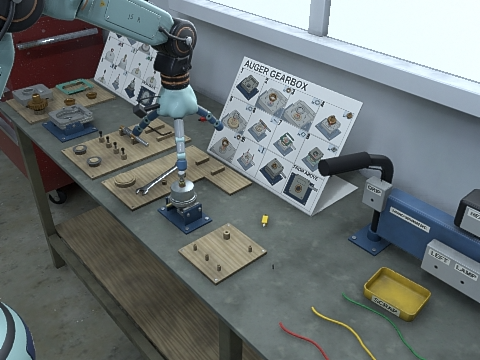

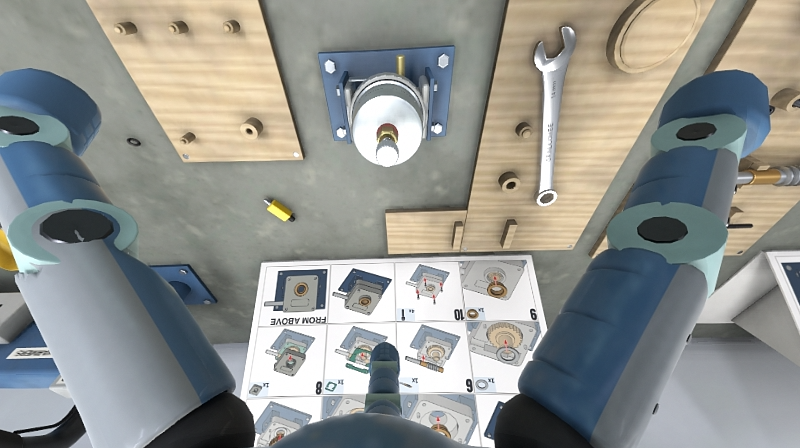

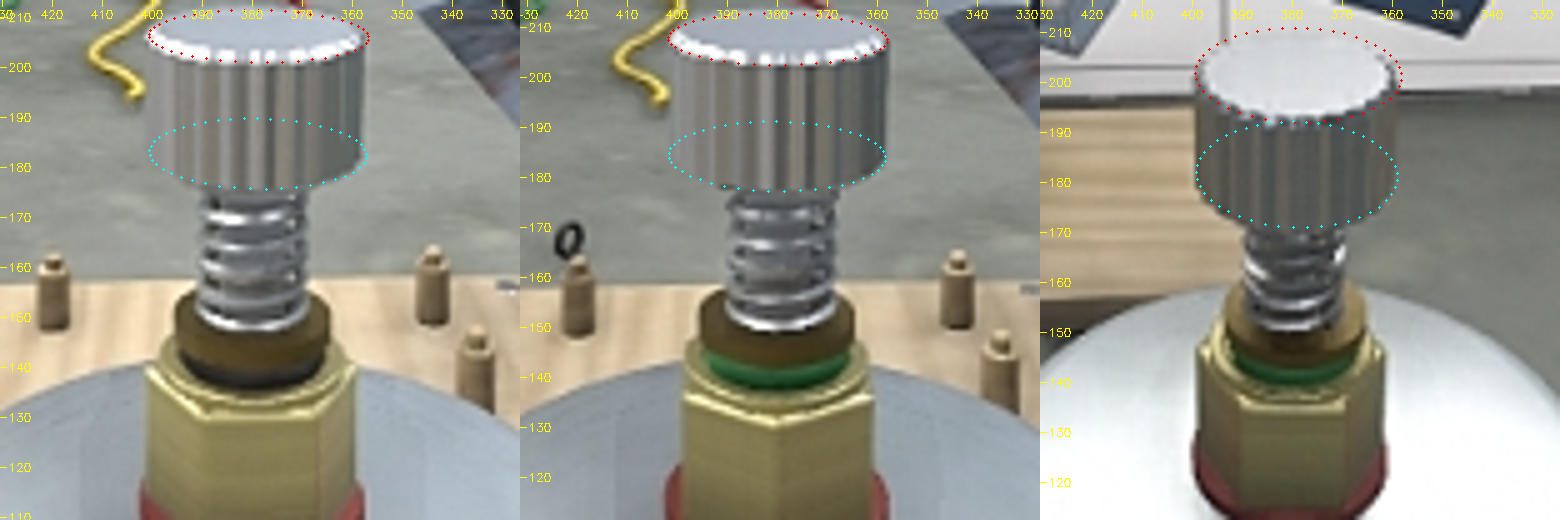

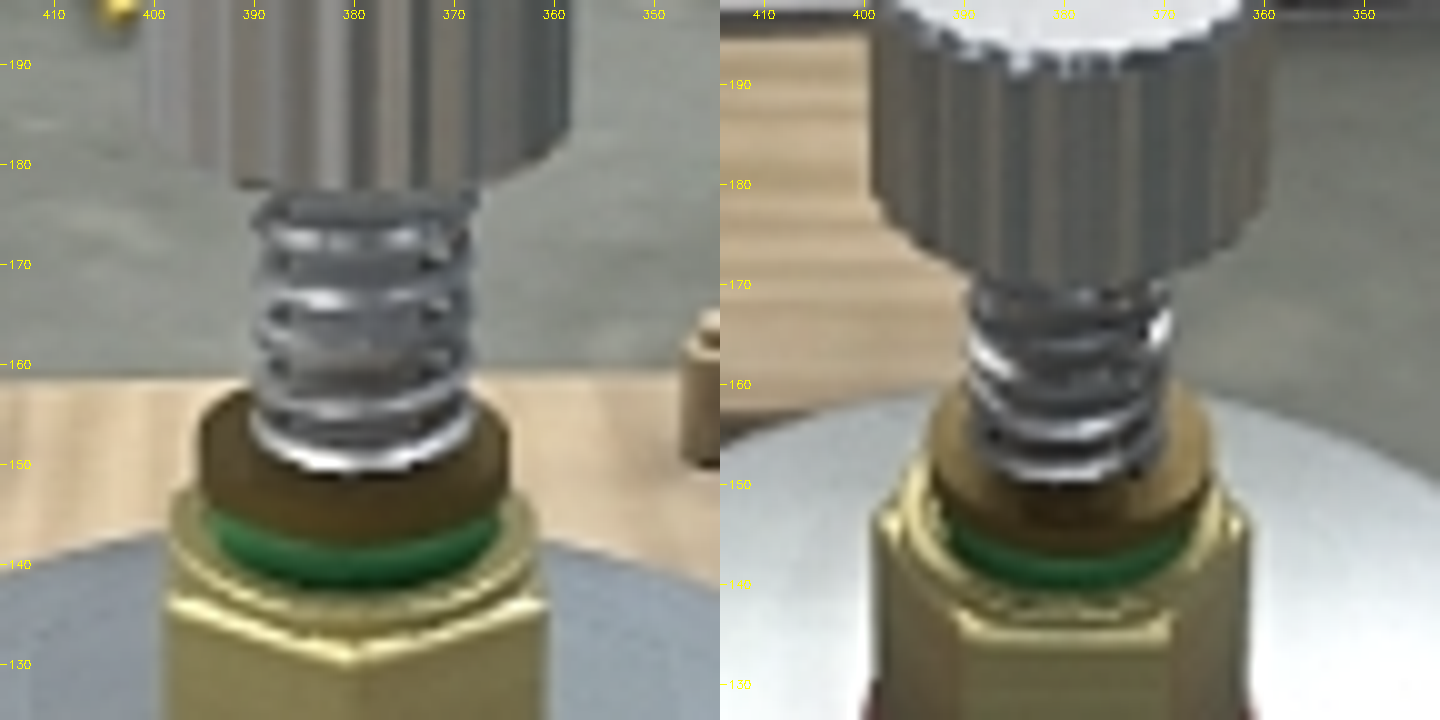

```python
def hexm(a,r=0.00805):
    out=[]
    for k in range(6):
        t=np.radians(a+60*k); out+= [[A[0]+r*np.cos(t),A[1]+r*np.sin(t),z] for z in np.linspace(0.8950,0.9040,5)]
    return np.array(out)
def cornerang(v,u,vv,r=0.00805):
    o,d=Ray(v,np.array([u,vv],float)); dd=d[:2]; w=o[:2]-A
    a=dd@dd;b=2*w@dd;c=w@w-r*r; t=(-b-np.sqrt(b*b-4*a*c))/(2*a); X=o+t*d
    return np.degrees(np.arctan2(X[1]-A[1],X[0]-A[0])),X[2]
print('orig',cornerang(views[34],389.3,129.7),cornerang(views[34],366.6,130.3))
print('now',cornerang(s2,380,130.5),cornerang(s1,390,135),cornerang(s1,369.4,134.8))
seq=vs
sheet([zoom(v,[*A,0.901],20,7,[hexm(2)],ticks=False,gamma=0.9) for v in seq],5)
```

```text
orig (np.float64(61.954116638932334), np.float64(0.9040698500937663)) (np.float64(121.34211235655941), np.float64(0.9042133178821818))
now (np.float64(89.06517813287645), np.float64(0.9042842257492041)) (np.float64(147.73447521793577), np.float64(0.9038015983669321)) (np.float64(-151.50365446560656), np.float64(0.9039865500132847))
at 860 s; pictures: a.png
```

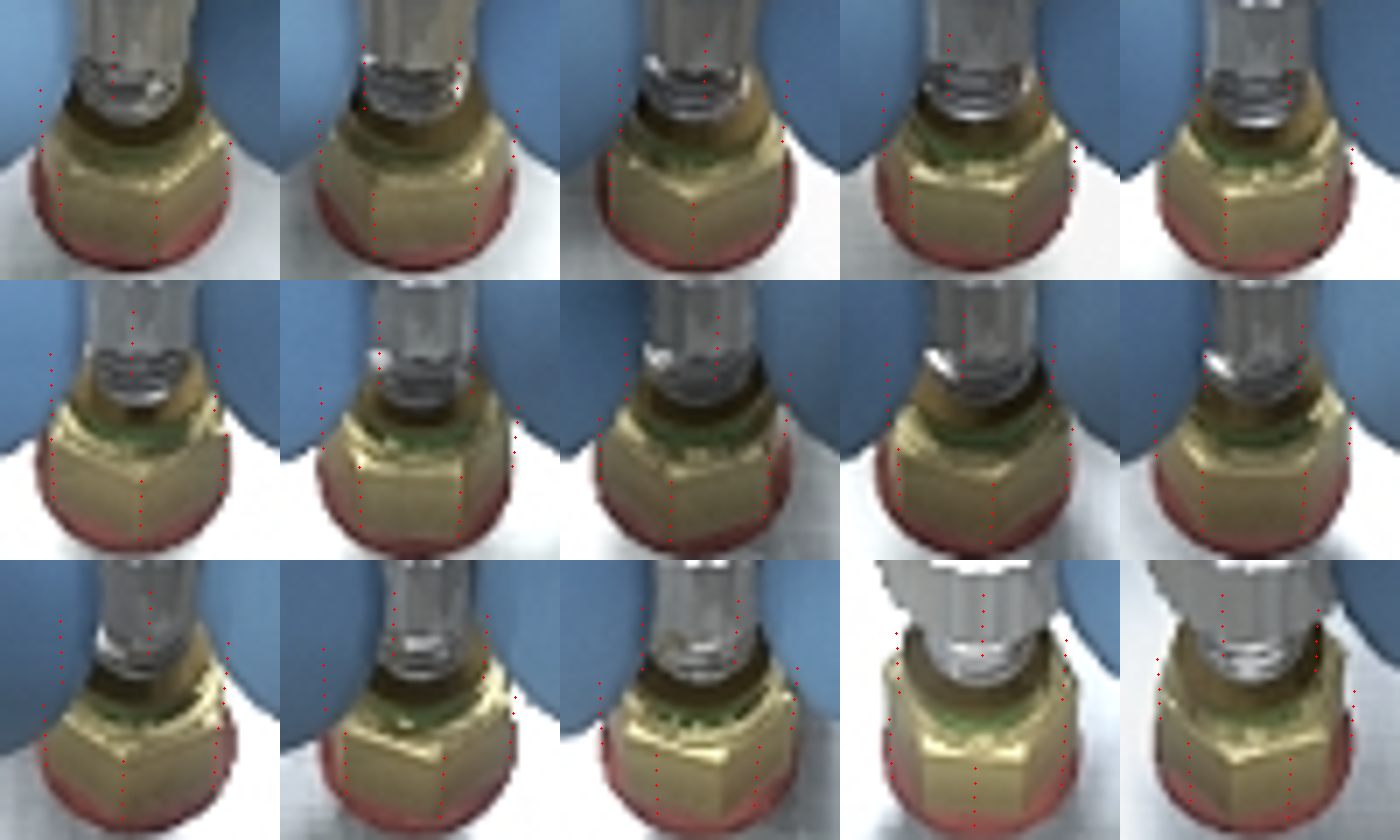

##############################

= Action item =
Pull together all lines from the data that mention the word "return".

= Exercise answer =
    return np.array(out)
    return np.degrees(np.arctan2(X[1]-A[1],X[0]-A[0])),X[2]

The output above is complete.